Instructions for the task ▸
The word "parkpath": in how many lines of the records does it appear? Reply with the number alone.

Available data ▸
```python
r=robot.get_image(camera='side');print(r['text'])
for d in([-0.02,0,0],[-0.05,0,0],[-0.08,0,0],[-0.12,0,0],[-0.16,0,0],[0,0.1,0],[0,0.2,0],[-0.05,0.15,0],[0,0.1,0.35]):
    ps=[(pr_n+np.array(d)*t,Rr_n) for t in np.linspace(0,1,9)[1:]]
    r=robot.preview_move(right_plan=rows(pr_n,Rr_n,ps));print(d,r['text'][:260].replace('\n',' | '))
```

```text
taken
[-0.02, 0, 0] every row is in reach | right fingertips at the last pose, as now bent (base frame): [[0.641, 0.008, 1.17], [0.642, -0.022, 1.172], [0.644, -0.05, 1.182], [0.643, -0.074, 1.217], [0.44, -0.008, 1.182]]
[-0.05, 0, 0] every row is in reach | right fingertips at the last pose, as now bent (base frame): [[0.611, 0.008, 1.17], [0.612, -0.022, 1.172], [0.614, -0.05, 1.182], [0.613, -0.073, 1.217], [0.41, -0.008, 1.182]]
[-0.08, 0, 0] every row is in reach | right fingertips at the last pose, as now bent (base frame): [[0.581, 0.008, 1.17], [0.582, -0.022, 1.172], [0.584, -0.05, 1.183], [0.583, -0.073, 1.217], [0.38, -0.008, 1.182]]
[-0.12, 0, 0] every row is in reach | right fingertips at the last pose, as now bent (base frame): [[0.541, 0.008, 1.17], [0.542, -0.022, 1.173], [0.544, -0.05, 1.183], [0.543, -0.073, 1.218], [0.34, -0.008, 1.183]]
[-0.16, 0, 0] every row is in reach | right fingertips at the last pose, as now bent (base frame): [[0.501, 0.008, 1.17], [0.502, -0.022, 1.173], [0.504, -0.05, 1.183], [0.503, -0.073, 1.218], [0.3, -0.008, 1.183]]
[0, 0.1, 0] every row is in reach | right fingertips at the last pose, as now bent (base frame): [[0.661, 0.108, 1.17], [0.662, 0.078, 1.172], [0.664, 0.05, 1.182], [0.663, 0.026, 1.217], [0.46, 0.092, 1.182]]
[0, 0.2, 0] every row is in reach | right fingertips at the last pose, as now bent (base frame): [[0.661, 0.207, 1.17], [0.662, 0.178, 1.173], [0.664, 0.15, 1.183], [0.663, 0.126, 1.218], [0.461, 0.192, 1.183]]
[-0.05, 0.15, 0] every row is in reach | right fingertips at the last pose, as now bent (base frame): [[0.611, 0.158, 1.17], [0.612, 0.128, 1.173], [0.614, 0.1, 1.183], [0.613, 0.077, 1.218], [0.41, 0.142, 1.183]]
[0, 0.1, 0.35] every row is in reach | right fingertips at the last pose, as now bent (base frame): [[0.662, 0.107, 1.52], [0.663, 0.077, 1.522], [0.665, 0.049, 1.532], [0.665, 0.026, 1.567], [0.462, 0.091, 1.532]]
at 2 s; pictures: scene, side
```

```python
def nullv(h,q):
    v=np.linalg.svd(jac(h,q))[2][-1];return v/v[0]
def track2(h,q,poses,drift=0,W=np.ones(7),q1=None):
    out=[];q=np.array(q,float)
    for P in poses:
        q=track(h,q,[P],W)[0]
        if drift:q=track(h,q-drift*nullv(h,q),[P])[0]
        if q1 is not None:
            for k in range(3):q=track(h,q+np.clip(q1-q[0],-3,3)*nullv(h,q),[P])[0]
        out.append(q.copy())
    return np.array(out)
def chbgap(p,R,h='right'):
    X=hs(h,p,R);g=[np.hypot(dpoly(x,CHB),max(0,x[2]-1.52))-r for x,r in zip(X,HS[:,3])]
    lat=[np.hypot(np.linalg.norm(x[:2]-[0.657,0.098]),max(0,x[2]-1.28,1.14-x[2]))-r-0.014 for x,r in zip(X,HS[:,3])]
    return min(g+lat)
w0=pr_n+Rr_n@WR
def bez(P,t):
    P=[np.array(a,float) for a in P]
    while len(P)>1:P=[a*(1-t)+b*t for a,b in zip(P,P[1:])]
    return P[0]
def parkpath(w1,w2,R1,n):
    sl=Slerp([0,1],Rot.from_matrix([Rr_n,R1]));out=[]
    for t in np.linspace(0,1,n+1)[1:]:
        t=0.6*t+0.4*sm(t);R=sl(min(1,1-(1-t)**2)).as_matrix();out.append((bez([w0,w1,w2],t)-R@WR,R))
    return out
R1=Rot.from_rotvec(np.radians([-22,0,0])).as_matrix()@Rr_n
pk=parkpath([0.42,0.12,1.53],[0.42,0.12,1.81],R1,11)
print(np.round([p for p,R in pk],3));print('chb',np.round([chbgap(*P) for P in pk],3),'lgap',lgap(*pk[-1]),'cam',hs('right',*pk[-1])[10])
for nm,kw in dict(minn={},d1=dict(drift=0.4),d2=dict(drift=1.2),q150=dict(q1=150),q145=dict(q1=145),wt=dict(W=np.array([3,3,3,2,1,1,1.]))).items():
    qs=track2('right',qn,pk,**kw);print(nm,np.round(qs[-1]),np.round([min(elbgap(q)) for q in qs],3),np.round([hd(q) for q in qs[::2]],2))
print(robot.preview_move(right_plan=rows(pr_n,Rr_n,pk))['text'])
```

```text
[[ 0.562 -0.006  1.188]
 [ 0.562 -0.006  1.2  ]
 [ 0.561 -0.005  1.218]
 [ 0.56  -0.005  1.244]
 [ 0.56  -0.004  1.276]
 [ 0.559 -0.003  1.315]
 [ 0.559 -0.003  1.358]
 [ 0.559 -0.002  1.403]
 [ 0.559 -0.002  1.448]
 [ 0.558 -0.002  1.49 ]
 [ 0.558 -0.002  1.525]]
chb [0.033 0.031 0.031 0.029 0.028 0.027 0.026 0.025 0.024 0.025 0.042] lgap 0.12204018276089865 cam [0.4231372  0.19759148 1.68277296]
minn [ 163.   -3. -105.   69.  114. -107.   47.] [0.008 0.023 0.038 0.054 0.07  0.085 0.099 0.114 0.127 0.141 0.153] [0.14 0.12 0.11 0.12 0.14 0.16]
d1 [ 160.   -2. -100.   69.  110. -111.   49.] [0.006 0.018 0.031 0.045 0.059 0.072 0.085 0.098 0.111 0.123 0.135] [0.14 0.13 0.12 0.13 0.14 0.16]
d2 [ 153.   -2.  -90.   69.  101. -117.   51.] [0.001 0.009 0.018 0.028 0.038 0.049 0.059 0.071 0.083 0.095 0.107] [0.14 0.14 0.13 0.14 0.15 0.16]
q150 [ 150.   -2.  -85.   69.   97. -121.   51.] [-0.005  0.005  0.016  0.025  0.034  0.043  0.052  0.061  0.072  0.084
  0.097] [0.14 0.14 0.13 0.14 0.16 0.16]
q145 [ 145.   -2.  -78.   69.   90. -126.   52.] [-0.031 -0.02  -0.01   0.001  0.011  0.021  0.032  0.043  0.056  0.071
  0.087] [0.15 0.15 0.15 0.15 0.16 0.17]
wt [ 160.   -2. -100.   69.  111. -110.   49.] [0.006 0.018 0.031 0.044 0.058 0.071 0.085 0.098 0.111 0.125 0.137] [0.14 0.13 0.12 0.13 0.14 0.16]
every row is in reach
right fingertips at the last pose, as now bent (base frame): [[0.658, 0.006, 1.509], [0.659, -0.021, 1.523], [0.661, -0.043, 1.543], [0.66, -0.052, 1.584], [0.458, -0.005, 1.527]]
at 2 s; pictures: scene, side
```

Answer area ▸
2